Y ahora exhorto a los presentes a que lean sus Biblias, por una cosa. Lean sus Biblias para saber lo que dice la Biblia respecto a ustedes; y cuando pasen las páginas, algunos de ustedes encontrarán que la Biblia dice: “Porque en hiel de amargura y en prisión de maldad veo que estás”. Si eso les asusta, pasen a otra página, y lean este versículo: “Venid a mí todos los que estáis trabajados y cargados, y yo os haré descansar”; y cuando hayan leído eso, vayan a otra página y lean: “Justificados, pues, por la fe, tenemos paz para con Dios por medio de nuestro Señor Jesucristo”. Les ruego que no se aparten de sus Biblias hasta que el polvo de ellas los condene; más bien, sáquenlas, pónganse de rodillas, pidan el Espíritu de la divina enseñanza, y pasen estas páginas en una búsqueda diligente, y vean si pueden encontrar allí la salvación de sus almas a través de nuestro Señor Jesucristo.

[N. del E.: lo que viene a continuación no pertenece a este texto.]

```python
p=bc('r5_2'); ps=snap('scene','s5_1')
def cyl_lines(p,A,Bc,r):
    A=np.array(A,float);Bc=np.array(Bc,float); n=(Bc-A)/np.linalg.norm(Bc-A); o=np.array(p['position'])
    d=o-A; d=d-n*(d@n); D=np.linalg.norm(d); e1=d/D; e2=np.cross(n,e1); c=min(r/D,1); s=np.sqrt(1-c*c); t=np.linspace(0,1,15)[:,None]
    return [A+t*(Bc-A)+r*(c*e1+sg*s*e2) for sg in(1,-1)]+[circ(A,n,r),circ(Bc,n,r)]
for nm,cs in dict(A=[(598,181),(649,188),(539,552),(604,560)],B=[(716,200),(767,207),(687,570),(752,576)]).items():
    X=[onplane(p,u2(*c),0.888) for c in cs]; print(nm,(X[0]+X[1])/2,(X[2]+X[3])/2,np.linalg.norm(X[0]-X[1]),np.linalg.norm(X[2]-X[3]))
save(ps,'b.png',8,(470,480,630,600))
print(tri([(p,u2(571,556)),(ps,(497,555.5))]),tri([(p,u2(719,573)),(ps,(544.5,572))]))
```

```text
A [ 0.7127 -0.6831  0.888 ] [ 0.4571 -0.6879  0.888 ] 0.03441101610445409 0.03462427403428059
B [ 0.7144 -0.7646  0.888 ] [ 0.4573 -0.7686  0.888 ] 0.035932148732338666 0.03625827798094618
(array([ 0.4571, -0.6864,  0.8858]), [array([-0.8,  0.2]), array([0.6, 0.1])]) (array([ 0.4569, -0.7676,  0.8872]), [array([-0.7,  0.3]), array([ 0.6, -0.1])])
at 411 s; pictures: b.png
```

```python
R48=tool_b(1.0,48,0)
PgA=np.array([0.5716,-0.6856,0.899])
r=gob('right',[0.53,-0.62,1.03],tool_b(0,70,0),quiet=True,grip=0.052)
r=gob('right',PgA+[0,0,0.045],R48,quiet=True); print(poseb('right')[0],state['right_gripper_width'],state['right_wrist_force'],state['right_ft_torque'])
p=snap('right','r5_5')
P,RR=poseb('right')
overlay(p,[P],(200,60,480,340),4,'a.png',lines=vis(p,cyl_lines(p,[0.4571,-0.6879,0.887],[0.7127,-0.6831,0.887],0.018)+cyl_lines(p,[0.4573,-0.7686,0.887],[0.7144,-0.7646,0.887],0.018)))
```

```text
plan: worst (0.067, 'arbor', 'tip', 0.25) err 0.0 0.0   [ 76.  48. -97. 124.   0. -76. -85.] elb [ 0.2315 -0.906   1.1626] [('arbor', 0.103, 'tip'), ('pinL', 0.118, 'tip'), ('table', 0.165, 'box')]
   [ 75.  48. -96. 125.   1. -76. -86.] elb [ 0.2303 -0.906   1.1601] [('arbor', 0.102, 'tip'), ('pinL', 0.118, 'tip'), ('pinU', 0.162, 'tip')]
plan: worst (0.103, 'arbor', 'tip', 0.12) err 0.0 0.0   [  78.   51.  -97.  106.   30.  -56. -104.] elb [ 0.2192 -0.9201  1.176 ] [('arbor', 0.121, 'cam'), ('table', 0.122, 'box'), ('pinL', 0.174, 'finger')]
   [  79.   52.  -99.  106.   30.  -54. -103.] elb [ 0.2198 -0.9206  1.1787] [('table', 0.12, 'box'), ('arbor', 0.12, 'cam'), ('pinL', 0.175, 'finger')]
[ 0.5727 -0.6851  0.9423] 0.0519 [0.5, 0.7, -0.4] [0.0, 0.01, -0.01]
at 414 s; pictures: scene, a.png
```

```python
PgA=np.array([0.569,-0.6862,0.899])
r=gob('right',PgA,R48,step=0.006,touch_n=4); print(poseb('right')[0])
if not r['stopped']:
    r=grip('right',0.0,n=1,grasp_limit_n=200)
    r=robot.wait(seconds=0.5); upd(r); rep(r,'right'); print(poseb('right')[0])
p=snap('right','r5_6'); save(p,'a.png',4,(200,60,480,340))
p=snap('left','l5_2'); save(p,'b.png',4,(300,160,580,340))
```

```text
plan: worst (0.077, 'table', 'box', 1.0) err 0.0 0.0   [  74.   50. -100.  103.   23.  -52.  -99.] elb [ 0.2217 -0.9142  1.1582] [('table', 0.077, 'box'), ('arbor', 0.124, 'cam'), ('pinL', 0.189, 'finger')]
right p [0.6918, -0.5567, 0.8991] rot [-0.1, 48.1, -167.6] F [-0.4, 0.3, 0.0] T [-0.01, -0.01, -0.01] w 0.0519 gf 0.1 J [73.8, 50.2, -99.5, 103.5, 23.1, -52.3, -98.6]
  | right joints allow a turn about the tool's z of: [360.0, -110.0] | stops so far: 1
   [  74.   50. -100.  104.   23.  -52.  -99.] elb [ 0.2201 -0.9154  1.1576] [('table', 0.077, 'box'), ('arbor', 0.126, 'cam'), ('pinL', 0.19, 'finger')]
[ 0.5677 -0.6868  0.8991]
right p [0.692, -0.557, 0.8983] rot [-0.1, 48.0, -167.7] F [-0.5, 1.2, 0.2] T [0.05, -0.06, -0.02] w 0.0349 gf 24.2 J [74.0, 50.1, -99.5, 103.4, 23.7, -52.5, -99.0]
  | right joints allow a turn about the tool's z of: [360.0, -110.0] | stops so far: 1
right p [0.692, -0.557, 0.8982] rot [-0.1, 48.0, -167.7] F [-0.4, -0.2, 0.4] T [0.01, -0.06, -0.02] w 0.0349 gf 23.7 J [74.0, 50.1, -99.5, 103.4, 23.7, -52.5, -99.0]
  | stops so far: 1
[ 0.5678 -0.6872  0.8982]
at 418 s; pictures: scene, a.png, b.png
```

Que la bendición de Dios sea con ustedes al hacerlo, por medio de Jesucristo. Amén.

 

Nota del traductor:

 

(1) La cita del versículo 19 del capítulo 8 de Isaías está tomada de la Biblia de Jerusalén. Se adapta al sentido que le quiere dar el señor Spurgeon.

 

Rúbrica: una regla de conducta de un servicio litúrgico.